Paliy was detained by militiamen at 21:11 hours on 11 February. According to the witnesses and Paliy himself, those who detained him referred to the order issued by general Beloborodov. During the trial Paliy requested to summon Beloborodov as a witness. The request was refused ‘as immaterial’. During two days Paliy was kept in the cooler of the district precinct (with seven other inmates — the cell’s the capacity is four). The detained advocate was kept without sleep and food. The latter is unimportant since Paliy went on hunger strike at the moment of his detainment. On 16 February his health deteriorated to such an extent that motor ambulance was summoned to help him four times. On 17 February Paliy’s advocates managed to meet their client. They insisted on medical expertise, and later Paliy was taken to the same ward of the city hospital, where some time before his client had been kept. The court ruling is still in force: having left the hospital, Paliy must be arrested for the remaining four days.

Paliy says that he has been warned that he will have ‘troubles’ with law-enforcing agencies. Sebastopol militia started to gather information against him without opening the operating file, thus violating the law on the ODA. Some top brass form Sebastopol militia phoned to the author of this note and asked for the information of all participants of the picket, which was organized by the Sebastopol human rights protection group. My refusal astonished the investigator.

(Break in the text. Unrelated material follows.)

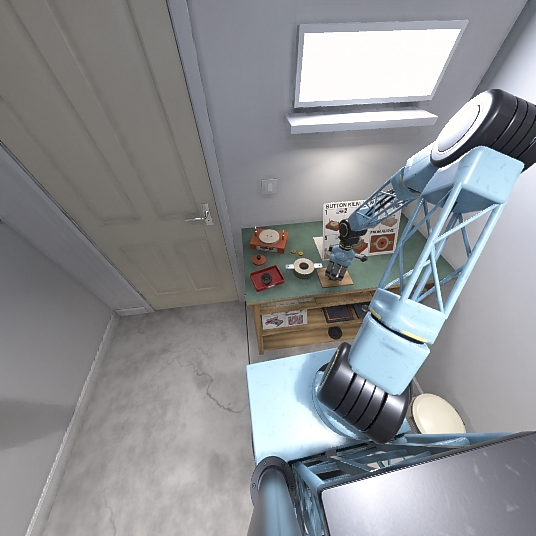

Advocates of the city held a meeting where they unanimously condemned the actions of the Sebastopol militia and court. Many speakers gave examples from their own practice, when militia exerted pressure on the advocates in connection with their professional activities. The behavior of the local mass media is rather characteristic. They are silent about the events connected with Paliy’s arrest. In private conversations some newsmen say that Sebastopol advocates are too weak, and it is not worthwhile to quarrel with militia because of them. Others confess that they are afraid of militia and ask pay for the fear.

Now the Ukrainian militia is very active, purging the local authorities in the Crimea. They declare that they are capable of fighting efficiently with any forms of crime at any level. It would be grand if they could fight the crime within militia on the general’s level.